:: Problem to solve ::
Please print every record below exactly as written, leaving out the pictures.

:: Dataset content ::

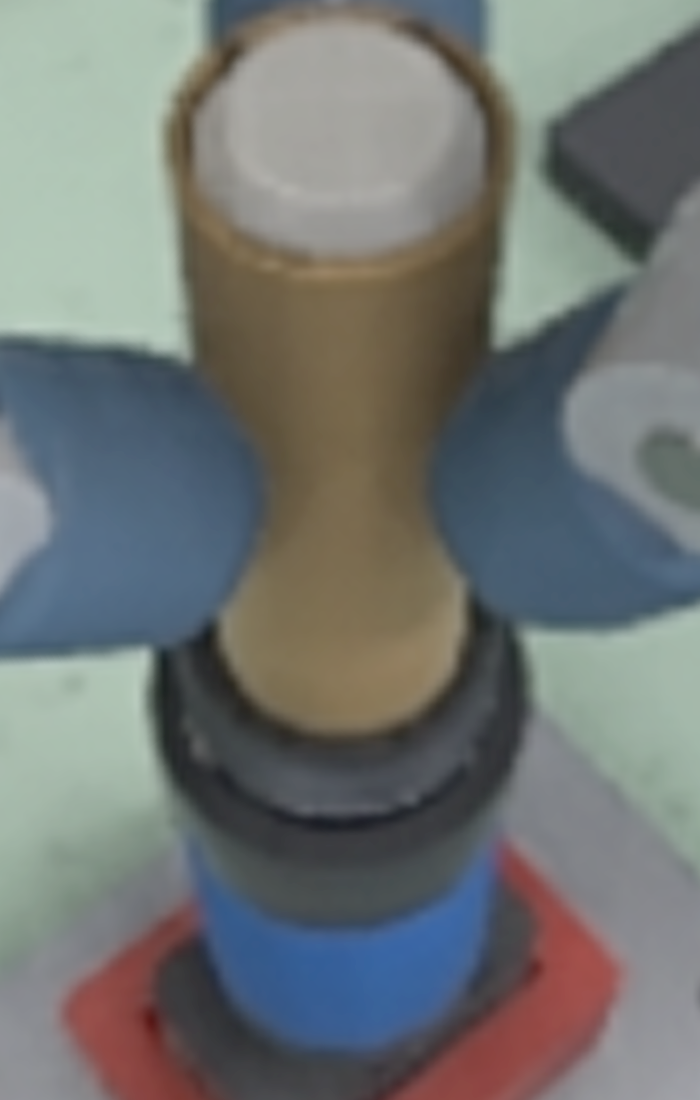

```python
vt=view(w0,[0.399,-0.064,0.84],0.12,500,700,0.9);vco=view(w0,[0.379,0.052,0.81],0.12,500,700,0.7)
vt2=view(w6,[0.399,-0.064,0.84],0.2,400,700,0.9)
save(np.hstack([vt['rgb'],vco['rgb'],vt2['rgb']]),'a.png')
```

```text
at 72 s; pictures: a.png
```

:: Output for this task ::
```python
vt=view(w0,[0.399,-0.064,0.84],0.12,500,700,0.9);vco=view(w0,[0.379,0.052,0.81],0.12,500,700,0.7)
vt2=view(w6,[0.399,-0.064,0.84],0.2,400,700,0.9)
save(np.hstack([vt['rgb'],vco['rgb'],vt2['rgb']]),'a.png')
```

```text
at 72 s; pictures: a.png
```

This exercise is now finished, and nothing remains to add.